Ayé ! c’est fini ! Vous avez été super gentils de me supporter alors que je causais de cinéma coréen, nous allons enfin pouvoir reprendre le déroulement normal du Glop. Au programme, pour changer, pas de cinoche, pas de coréen, si si, je vous assure, c’est possible. En attendant, car vous n’avez peut-être pas eu l’occasion de lire tous les articles (je me suis rendu compte que finalement, une chronique tous les deux jours, surtout sur des sujets voisins, c’est peut-être beaucoup), je me permets de tirer un rapide bilan. Sur dix films, deux [Glop !], deux [Mini-Glop], c’est très raisonnable, même si on est toujours déçu et si j’aurais toujours aimé tomber sur plus de choses intéressantes. Je me résoudrais à vous conseiller chaudement Camel(s) et Rub Love (ce dernier si vous vous sentez capable de passer outre une édition DVD dégueulasse), ainsi que Yellow flower – on a là le podium qui tue. Et Rehearsal si vous êtes vraiment motivés à suivre mes conseils. Pour les autres, bah... vous êtes des grands garçons (ou grandes filles) maintenant.
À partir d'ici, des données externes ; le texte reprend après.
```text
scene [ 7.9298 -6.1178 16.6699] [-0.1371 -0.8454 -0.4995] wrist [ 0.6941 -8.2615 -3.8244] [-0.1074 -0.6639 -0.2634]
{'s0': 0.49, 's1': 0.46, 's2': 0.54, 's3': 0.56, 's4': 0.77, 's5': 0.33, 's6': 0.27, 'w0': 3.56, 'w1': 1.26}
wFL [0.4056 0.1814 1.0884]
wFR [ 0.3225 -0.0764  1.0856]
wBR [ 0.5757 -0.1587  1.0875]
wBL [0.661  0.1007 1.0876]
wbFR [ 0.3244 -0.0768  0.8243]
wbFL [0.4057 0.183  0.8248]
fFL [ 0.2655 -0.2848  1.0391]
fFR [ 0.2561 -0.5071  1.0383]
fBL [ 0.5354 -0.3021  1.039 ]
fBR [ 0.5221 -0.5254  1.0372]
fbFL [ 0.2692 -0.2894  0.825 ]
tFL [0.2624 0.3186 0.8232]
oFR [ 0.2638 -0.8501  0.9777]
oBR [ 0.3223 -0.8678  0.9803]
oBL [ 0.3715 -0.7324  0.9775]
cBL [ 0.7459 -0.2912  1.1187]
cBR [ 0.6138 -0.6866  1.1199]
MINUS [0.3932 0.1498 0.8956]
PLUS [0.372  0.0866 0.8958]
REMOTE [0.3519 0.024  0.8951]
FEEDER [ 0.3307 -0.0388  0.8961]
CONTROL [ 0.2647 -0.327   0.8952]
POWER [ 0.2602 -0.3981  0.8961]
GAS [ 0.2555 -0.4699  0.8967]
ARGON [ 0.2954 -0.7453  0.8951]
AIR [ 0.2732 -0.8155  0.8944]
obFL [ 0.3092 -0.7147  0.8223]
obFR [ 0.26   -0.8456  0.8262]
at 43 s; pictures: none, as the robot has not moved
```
Tant qu’on parle de cinéma coréen (promis, demain j’arrête) et pour nous consoler (même si rien ne nous consolera vraiment) de l’absence d’édition parisienne 2007 de l’inestimable Etrange Festival et en attendant la deuxième édition du prometteur Festival franco-coréen du film, le Centre culturel coréen organise un cycle autour de l’actrice Jeon Do-Yeon (mais si vous savez qui c’est, celle qui a reçu la palme de meilleur actrice cette année à Cannes)(vous remettez toujours pas ? mais que vais-je faire de vous ?). Les projections ont déjà commencé (mais vous n’aviez qu’à vous tenir au courrant) et se ont lieu un vendredi sur deux à 18h (un peu tôt quand même). Malheureusement pas de trace de A Promise de Kim Yu-Jin, que je veux voir depuis quelques temps, et malheureusement disponible uniquement dans une version non sous-titrée (que je vais finalement bien finir pas me prendre quand même). Au menu donc The Harmonium in my memory de Lee Young-Jae (21 septembre, c’est niqué), No blood, no tears de Ryu Seung-Wan (5 octobre), Untold scandal de Lee Jae-Yong (19 octobre), My mother the mermaid de Park Heung-Sik (2 novembre) et You are my sunshine de Park Jin-Pyo (16 novembre).
Et puisqu’on parle de Jeon Do-Yeon, la bonne nouvelle de l’année (merci au Korea Times), elle sera au casting de Meotjin haru, le nouveau film de Lee Yoon-Ki, réalisateur avec lequel je n’ai pas fini de vous bassiner les oreilles.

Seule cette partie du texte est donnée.